Some systems — particularly home computers and some later consoles — will require a BIOS file to get up and running in the first place, and you’ll need to track this down yourself, which isn’t always easy. For the most common systems, though, it’s a simple case of loading up your SD card with the games you want to play and just enjoying them; the default setups for the emulators included with the RG351V’s EmuELEC software provide an authentic-feeling experience with minimal fuss — which is what a lot of more casual retro gamers will want.
The big question
Is it okay to own one of these and make use of it to play classic ROMs? It’s a question that has plagued the emulation community ever since computers got powerful enough to pretend to be other computers, and the answer isn’t an easy one at all.
Many of the classic handheld, console and computer games that a lot of people use on emulators have not had modern rereleases in any form — often due to licensing issues — and thus from a preservation perspective, emulating these games is one of the only means of accessing them these days, particularly when original copies end up expensive and/or in the hands of hoarding collectors who have no intention of actually playing their precious “graded” games.
In these cases, you can often actually find sets of ROMs for more obscure systems on the Internet Archive, which is about as close to “official” as you’re going to get in terms of archival and preservation — plus a hell of a lot safer than browsing potentially dodgy ROM sites filled with questionable ads.
On the other hand, there are a bunch of these retro titles which have had modern rereleases and which you can still pay money for. In these cases, the right thing to do is to buy a copy of the game on a supported platform — even if you intend to primarily play it on the Anbernic RG351V retro gaming handheld.

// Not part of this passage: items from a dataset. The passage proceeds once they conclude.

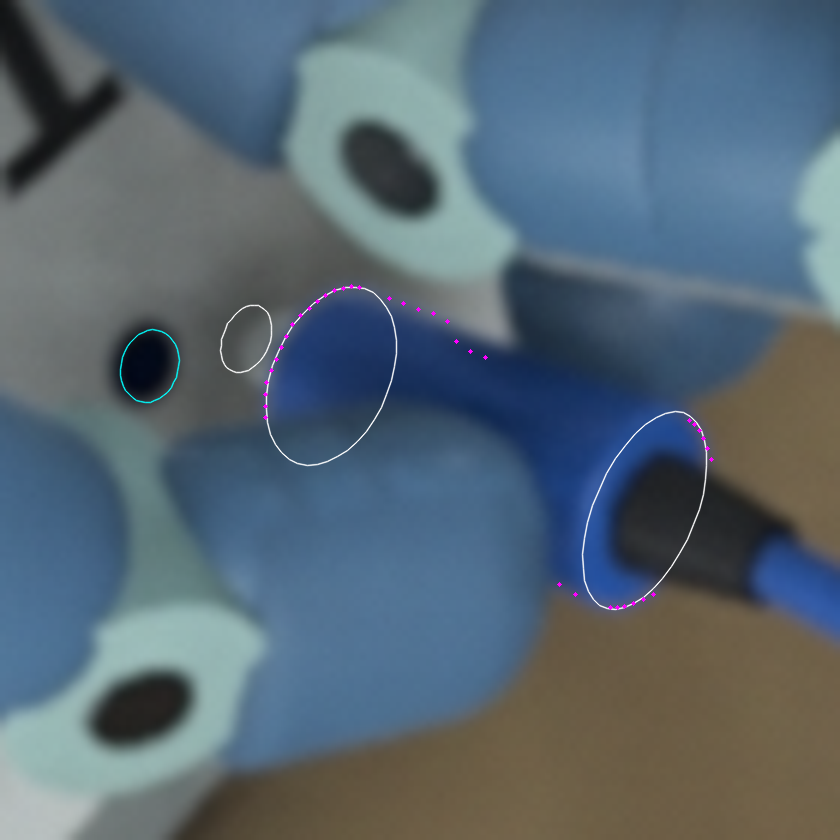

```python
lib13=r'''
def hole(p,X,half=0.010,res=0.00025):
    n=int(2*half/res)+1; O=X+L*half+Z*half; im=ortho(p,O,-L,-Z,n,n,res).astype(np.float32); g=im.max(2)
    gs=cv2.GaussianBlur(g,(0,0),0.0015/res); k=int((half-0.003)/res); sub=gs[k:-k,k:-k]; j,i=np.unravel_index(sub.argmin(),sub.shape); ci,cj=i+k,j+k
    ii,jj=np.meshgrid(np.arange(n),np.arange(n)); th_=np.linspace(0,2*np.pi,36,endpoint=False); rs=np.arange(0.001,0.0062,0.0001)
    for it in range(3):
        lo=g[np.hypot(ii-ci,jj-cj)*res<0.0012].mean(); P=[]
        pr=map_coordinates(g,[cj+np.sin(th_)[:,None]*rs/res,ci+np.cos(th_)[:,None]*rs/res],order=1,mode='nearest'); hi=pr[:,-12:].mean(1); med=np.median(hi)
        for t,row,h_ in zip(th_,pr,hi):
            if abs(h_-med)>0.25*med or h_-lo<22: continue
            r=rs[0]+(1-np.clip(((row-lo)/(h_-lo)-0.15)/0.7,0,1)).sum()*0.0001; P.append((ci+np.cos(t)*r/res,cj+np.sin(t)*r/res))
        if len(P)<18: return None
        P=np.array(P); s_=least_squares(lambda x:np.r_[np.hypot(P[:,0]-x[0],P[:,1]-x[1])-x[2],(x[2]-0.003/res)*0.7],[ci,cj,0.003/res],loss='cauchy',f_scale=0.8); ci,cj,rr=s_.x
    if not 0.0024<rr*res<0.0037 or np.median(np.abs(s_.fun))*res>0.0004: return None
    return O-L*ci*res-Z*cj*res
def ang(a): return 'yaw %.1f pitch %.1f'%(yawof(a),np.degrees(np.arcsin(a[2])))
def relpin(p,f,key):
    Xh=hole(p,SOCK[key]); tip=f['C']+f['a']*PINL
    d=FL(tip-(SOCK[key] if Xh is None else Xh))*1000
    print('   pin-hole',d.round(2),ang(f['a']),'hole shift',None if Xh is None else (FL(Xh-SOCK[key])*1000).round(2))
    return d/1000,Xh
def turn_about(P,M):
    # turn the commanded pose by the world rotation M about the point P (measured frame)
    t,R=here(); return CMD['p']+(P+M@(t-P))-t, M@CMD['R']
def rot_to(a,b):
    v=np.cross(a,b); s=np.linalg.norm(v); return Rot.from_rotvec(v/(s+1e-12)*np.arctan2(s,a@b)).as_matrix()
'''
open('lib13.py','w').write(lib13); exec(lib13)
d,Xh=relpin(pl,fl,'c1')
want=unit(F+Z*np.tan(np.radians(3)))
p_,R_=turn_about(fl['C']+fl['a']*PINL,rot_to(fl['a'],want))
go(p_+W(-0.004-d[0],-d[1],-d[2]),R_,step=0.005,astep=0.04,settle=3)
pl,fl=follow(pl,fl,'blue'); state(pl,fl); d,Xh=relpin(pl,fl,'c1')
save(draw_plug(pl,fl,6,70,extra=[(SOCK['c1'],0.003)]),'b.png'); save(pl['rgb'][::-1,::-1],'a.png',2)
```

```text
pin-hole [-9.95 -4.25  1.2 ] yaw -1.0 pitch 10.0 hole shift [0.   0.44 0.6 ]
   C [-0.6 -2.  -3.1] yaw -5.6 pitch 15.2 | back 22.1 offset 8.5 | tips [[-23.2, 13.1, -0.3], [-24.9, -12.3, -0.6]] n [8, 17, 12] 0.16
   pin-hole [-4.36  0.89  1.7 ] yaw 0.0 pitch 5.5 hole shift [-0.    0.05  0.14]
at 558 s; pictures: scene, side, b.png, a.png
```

That way you have the freedom to play the game on a device you like, but you’re also supporting today’s officially licensed preservation efforts — which in turn will help us to see more modern rereleases of classic games. Ultimately a good thing for those who don’t want to put in the little extra effort required by emulation devices like this one.
The Anbernic RG351V retro gaming handheld is an excellent choice for retro gaming, with a few caveats. Firstly, you will need a small degree of technical knowhow to customise the device to your liking with a suitable game library — though if you know how to use USB memory cards, you’re pretty much sorted.
Secondly, there’s the ever-present moral question — although despite constant hand-wringing over this matter, I feel like most people have come to their own personal answer for this long ago. You know whether or not you’re comfortable with emulating stuff and with acquiring software via potentially questionable means. If you are, this is a good choice. If you’re not, may I direct you towards the Evercade, which is as guilt-free retro gaming as it gets.
And if you’re somewhere in between — say, like me, you’re keen to support official preservation efforts, but also wish to explore the “unofficially preserved” history of the medium — get both!
Either way, this is a great device that is a worthwhile part of your collection — and a valuable means of taking a library of retro classics with you wherever you go.